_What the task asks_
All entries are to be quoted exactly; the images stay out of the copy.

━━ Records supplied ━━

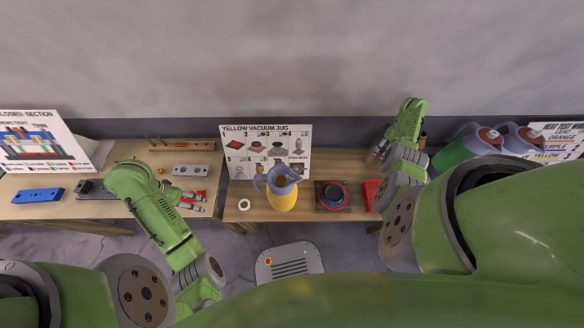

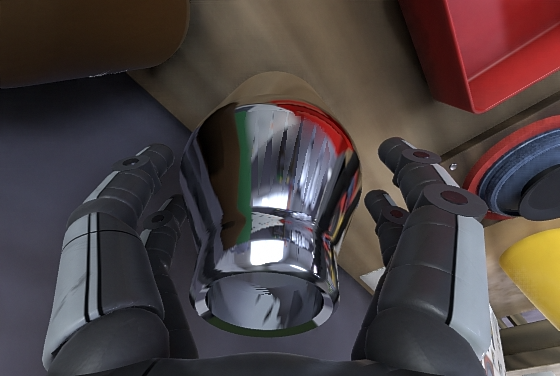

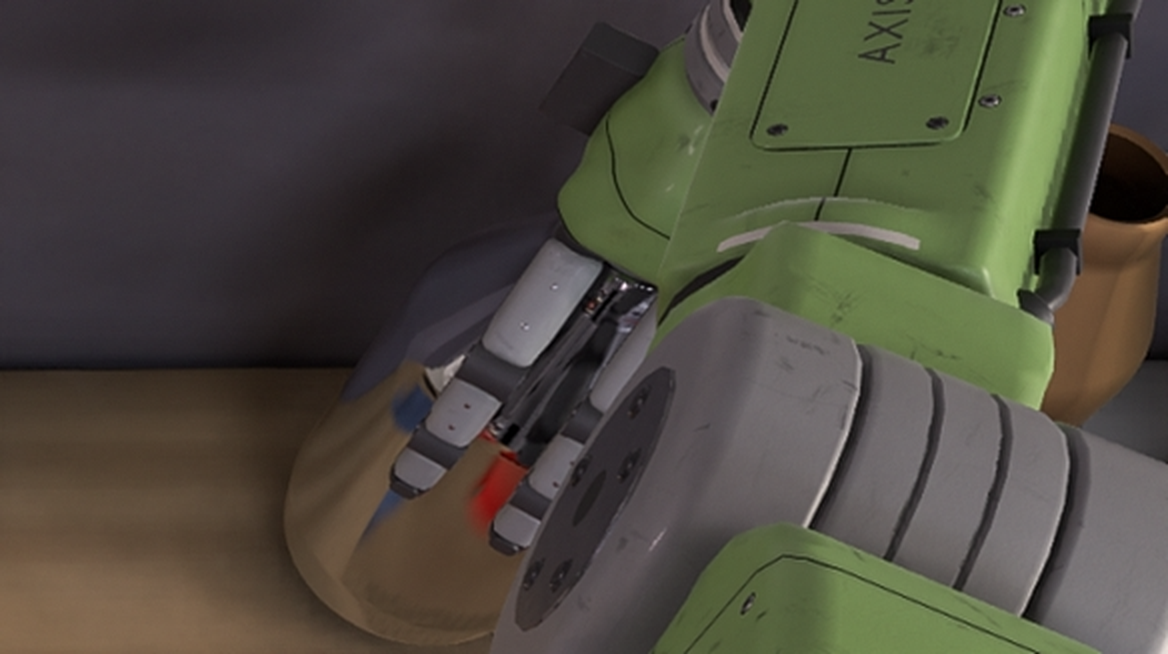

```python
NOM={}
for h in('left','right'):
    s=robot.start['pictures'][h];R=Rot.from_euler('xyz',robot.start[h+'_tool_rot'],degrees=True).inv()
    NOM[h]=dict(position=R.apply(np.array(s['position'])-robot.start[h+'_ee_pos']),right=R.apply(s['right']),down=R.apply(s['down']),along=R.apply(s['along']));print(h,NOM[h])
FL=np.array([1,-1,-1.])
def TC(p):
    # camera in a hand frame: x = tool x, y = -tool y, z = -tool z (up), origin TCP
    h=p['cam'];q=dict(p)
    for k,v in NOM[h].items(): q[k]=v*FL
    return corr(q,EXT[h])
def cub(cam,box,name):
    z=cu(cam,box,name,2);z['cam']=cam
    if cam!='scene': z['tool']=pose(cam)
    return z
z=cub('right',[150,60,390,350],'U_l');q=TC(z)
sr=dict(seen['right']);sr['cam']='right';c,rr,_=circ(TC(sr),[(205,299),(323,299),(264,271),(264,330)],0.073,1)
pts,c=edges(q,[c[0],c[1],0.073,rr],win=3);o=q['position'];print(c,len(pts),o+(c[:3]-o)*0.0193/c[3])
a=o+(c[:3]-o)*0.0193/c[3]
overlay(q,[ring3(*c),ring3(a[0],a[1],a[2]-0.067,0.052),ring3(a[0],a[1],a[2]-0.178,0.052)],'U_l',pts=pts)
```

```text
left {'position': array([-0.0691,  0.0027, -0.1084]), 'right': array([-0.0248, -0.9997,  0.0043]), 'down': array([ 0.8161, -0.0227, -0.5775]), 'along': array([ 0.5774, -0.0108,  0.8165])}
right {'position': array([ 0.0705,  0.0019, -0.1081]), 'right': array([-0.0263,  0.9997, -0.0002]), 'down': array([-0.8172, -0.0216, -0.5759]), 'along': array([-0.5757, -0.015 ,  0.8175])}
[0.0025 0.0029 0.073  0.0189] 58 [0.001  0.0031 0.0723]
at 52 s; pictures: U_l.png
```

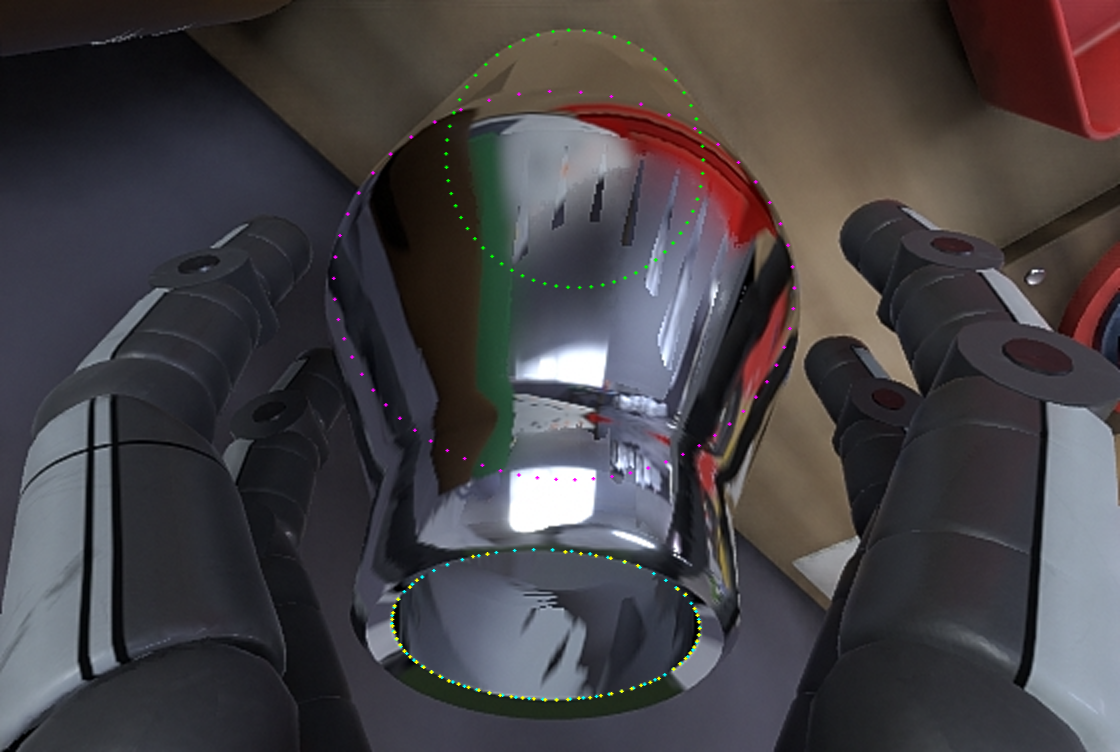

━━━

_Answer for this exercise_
```python
NOM={}
for h in('left','right'):
    s=robot.start['pictures'][h];R=Rot.from_euler('xyz',robot.start[h+'_tool_rot'],degrees=True).inv()
    NOM[h]=dict(position=R.apply(np.array(s['position'])-robot.start[h+'_ee_pos']),right=R.apply(s['right']),down=R.apply(s['down']),along=R.apply(s['along']));print(h,NOM[h])
FL=np.array([1,-1,-1.])
def TC(p):
    # camera in a hand frame: x = tool x, y = -tool y, z = -tool z (up), origin TCP
    h=p['cam'];q=dict(p)
    for k,v in NOM[h].items(): q[k]=v*FL
    return corr(q,EXT[h])
def cub(cam,box,name):
    z=cu(cam,box,name,2);z['cam']=cam
    if cam!='scene': z['tool']=pose(cam)
    return z
z=cub('right',[150,60,390,350],'U_l');q=TC(z)
sr=dict(seen['right']);sr['cam']='right';c,rr,_=circ(TC(sr),[(205,299),(323,299),(264,271),(264,330)],0.073,1)
pts,c=edges(q,[c[0],c[1],0.073,rr],win=3);o=q['position'];print(c,len(pts),o+(c[:3]-o)*0.0193/c[3])
a=o+(c[:3]-o)*0.0193/c[3]
overlay(q,[ring3(*c),ring3(a[0],a[1],a[2]-0.067,0.052),ring3(a[0],a[1],a[2]-0.178,0.052)],'U_l',pts=pts)
```

```text
left {'position': array([-0.0691,  0.0027, -0.1084]), 'right': array([-0.0248, -0.9997,  0.0043]), 'down': array([ 0.8161, -0.0227, -0.5775]), 'along': array([ 0.5774, -0.0108,  0.8165])}
right {'position': array([ 0.0705,  0.0019, -0.1081]), 'right': array([-0.0263,  0.9997, -0.0002]), 'down': array([-0.8172, -0.0216, -0.5759]), 'along': array([-0.5757, -0.015 ,  0.8175])}
[0.0025 0.0029 0.073  0.0189] 58 [0.001  0.0031 0.0723]
at 52 s; pictures: U_l.png
```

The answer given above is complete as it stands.